One such weapon devised for the program was the Beam Experiment Aboard a Rocket (BEAR), a neutral particle beam weapon the Los Alamos National Laboratory tested in space in 1989 before deciding it was too complex to be useful. Last year, the Pentagon attempted to revive the program and build a new neutral particle beam weapon, but quickly shelved the idea once again as too costly and ambitious.

The progenitor of the 2019 attempt was Michael Griffin, defense undersecretary for research and engineering, who is an avowed fan of directed energy weapons.
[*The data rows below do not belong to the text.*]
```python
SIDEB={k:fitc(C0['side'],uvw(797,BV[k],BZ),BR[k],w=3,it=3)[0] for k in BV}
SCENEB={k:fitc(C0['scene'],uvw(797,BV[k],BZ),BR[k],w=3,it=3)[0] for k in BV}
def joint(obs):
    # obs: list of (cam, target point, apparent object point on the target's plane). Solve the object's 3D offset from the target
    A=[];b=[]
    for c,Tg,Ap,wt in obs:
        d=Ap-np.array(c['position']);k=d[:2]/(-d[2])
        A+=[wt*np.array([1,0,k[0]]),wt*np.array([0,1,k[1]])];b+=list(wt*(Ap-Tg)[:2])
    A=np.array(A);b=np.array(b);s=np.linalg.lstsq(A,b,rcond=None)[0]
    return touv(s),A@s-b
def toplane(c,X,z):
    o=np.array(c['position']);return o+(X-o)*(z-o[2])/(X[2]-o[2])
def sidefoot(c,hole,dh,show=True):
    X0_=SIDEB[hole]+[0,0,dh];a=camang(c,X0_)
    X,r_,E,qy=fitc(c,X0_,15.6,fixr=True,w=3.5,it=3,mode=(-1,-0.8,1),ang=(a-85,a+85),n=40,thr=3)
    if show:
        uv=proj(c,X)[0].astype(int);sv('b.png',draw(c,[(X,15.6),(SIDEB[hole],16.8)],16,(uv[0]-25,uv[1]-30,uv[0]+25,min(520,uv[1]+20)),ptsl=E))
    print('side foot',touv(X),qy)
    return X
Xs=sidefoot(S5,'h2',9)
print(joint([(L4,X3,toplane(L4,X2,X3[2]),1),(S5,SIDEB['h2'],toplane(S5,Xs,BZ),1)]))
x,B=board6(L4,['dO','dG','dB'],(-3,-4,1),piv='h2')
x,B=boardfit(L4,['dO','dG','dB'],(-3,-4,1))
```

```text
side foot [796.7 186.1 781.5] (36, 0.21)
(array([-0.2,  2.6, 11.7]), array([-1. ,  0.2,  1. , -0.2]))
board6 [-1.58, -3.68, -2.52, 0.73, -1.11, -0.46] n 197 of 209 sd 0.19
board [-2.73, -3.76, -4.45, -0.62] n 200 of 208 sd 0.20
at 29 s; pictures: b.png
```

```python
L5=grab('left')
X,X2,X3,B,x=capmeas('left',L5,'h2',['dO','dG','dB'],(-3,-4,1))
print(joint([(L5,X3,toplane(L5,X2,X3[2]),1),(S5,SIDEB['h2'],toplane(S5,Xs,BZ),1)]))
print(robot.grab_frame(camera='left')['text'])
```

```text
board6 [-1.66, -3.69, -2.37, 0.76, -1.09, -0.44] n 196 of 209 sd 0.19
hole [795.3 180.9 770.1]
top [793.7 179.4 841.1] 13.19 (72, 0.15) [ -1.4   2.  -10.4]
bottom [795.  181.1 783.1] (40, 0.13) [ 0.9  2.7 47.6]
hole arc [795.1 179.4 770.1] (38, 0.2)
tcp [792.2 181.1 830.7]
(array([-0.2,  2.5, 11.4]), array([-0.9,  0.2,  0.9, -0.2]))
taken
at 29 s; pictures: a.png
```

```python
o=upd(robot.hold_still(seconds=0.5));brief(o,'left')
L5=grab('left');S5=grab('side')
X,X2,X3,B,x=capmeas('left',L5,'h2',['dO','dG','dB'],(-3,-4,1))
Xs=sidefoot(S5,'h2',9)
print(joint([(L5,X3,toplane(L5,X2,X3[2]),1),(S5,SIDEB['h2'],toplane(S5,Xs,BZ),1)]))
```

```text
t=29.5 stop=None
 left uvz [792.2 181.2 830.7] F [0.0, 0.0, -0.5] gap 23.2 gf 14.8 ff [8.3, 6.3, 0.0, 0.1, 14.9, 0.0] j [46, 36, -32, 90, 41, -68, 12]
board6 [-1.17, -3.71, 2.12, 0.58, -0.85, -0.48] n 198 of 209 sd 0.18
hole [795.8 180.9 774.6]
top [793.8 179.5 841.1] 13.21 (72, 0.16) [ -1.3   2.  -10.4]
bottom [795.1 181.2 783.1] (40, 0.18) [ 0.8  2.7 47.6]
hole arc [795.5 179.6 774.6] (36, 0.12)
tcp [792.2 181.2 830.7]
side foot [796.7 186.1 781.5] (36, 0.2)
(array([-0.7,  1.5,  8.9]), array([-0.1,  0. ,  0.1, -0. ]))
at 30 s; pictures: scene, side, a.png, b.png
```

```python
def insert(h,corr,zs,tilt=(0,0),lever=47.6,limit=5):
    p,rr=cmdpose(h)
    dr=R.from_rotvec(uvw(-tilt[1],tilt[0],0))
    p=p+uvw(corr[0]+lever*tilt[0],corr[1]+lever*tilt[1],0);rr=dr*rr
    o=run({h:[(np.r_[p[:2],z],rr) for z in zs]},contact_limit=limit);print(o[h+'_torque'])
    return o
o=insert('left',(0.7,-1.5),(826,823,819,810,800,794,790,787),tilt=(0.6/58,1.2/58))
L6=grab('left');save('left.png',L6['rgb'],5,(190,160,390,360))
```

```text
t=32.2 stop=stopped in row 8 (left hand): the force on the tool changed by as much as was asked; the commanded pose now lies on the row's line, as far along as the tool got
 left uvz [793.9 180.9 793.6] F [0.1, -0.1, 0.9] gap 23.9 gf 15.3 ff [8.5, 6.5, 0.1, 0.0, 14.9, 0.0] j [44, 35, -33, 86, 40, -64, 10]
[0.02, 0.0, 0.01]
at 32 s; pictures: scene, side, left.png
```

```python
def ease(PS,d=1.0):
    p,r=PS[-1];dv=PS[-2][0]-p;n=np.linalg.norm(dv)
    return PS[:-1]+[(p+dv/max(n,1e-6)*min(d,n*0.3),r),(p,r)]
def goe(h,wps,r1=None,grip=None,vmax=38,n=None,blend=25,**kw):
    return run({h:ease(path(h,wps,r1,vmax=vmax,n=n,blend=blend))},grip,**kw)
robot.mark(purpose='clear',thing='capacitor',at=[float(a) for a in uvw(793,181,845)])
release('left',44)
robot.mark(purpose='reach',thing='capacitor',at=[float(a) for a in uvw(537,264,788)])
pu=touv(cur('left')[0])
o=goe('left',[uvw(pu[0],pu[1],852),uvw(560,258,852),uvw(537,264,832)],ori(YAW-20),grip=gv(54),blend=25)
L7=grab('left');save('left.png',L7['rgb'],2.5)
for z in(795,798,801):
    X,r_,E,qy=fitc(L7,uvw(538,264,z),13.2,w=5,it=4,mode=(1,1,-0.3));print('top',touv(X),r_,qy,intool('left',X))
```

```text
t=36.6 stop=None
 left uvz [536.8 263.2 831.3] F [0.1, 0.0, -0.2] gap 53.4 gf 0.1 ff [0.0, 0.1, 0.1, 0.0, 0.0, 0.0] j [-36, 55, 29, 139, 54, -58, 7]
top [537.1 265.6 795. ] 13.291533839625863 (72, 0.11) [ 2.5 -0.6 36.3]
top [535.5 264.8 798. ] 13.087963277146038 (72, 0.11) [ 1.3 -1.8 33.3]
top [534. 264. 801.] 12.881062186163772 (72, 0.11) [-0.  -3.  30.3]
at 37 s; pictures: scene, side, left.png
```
"In my opinion, we are no more than a few years away from having laser weapons of military utility," Griffin told the Center for Strategic and International Studies think tank in November 2018.

"We need to have megawatt-class directed energy weapons in space for space defense. These are things we can do over the next decade if we can maintain our focus."

In March, the USSF received its first offensive weapon: a ground-based satellite jamming system called Counter Communications System (CCS) Block 10.2 that Lieutenant Colonel Steve Brogan, the Combat Systems branch materiel leader within the Space Force Space and Missile Systems Center's Special Programs Directorate, boasted at the time "puts the 'force' in Space Force."